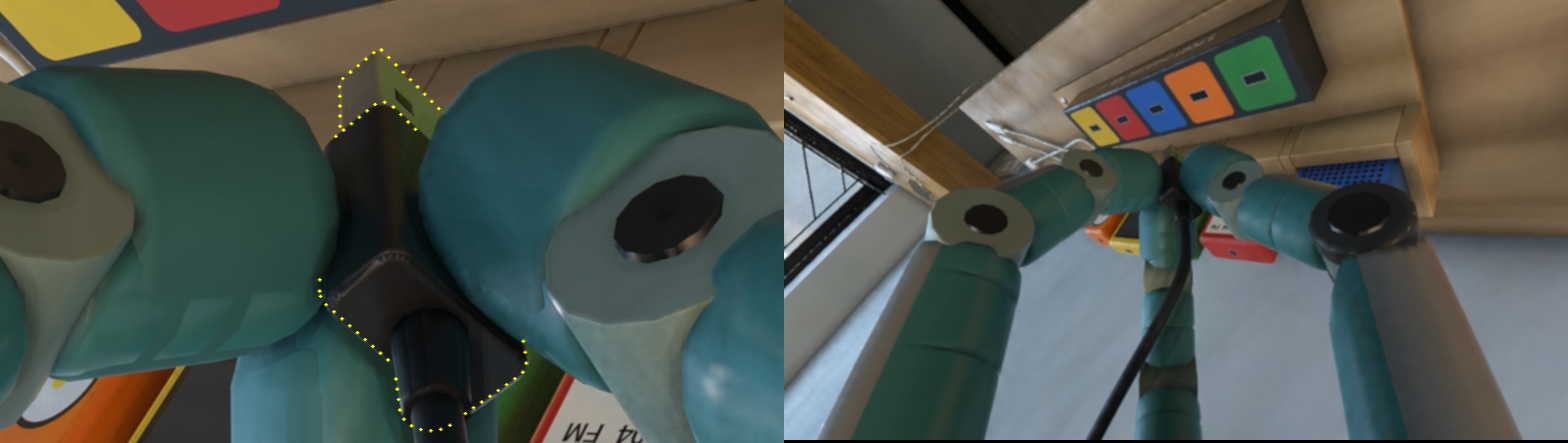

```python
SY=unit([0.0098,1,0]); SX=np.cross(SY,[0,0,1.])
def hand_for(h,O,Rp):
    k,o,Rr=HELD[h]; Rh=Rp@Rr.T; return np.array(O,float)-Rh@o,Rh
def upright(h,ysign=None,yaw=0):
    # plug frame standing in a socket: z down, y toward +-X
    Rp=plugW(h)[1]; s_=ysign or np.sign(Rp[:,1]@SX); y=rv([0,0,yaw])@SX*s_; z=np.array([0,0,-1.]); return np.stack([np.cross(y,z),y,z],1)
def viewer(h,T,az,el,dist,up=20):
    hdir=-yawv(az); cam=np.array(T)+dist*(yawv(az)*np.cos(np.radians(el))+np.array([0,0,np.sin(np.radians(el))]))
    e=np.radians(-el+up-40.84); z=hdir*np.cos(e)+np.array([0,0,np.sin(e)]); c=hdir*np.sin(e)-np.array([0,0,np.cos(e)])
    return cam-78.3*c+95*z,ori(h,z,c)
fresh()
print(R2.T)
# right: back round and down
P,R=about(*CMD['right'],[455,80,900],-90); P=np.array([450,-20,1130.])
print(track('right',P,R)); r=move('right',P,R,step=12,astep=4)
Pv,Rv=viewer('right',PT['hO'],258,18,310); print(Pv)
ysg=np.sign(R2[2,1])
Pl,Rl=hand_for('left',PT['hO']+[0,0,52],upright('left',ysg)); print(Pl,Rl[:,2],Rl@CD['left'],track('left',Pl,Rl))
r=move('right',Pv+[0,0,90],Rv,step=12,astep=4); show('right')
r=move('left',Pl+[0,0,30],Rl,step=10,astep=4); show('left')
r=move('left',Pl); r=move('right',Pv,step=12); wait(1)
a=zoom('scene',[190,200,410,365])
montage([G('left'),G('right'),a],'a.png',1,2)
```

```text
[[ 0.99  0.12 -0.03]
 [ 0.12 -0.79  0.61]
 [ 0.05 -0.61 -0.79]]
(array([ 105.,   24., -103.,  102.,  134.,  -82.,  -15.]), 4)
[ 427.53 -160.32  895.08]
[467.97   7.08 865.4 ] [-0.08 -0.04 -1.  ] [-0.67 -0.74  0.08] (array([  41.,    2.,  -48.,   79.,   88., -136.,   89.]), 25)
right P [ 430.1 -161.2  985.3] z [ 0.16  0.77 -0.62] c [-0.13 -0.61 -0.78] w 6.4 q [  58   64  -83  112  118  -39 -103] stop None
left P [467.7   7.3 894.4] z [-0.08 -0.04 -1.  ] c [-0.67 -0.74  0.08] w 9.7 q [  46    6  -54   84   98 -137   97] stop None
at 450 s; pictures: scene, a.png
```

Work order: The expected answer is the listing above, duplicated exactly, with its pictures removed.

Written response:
```python
SY=unit([0.0098,1,0]); SX=np.cross(SY,[0,0,1.])
def hand_for(h,O,Rp):
    k,o,Rr=HELD[h]; Rh=Rp@Rr.T; return np.array(O,float)-Rh@o,Rh
def upright(h,ysign=None,yaw=0):
    # plug frame standing in a socket: z down, y toward +-X
    Rp=plugW(h)[1]; s_=ysign or np.sign(Rp[:,1]@SX); y=rv([0,0,yaw])@SX*s_; z=np.array([0,0,-1.]); return np.stack([np.cross(y,z),y,z],1)
def viewer(h,T,az,el,dist,up=20):
    hdir=-yawv(az); cam=np.array(T)+dist*(yawv(az)*np.cos(np.radians(el))+np.array([0,0,np.sin(np.radians(el))]))
    e=np.radians(-el+up-40.84); z=hdir*np.cos(e)+np.array([0,0,np.sin(e)]); c=hdir*np.sin(e)-np.array([0,0,np.cos(e)])
    return cam-78.3*c+95*z,ori(h,z,c)
fresh()
print(R2.T)
# right: back round and down
P,R=about(*CMD['right'],[455,80,900],-90); P=np.array([450,-20,1130.])
print(track('right',P,R)); r=move('right',P,R,step=12,astep=4)
Pv,Rv=viewer('right',PT['hO'],258,18,310); print(Pv)
ysg=np.sign(R2[2,1])
Pl,Rl=hand_for('left',PT['hO']+[0,0,52],upright('left',ysg)); print(Pl,Rl[:,2],Rl@CD['left'],track('left',Pl,Rl))
r=move('right',Pv+[0,0,90],Rv,step=12,astep=4); show('right')
r=move('left',Pl+[0,0,30],Rl,step=10,astep=4); show('left')
r=move('left',Pl); r=move('right',Pv,step=12); wait(1)
a=zoom('scene',[190,200,410,365])
montage([G('left'),G('right'),a],'a.png',1,2)
```

```text
[[ 0.99  0.12 -0.03]
 [ 0.12 -0.79  0.61]
 [ 0.05 -0.61 -0.79]]
(array([ 105.,   24., -103.,  102.,  134.,  -82.,  -15.]), 4)
[ 427.53 -160.32  895.08]
[467.97   7.08 865.4 ] [-0.08 -0.04 -1.  ] [-0.67 -0.74  0.08] (array([  41.,    2.,  -48.,   79.,   88., -136.,   89.]), 25)
right P [ 430.1 -161.2  985.3] z [ 0.16  0.77 -0.62] c [-0.13 -0.61 -0.78] w 6.4 q [  58   64  -83  112  118  -39 -103] stop None
left P [467.7   7.3 894.4] z [-0.08 -0.04 -1.  ] c [-0.67 -0.74  0.08] w 9.7 q [  46    6  -54   84   98 -137   97] stop None
at 450 s; pictures: scene, a.png
```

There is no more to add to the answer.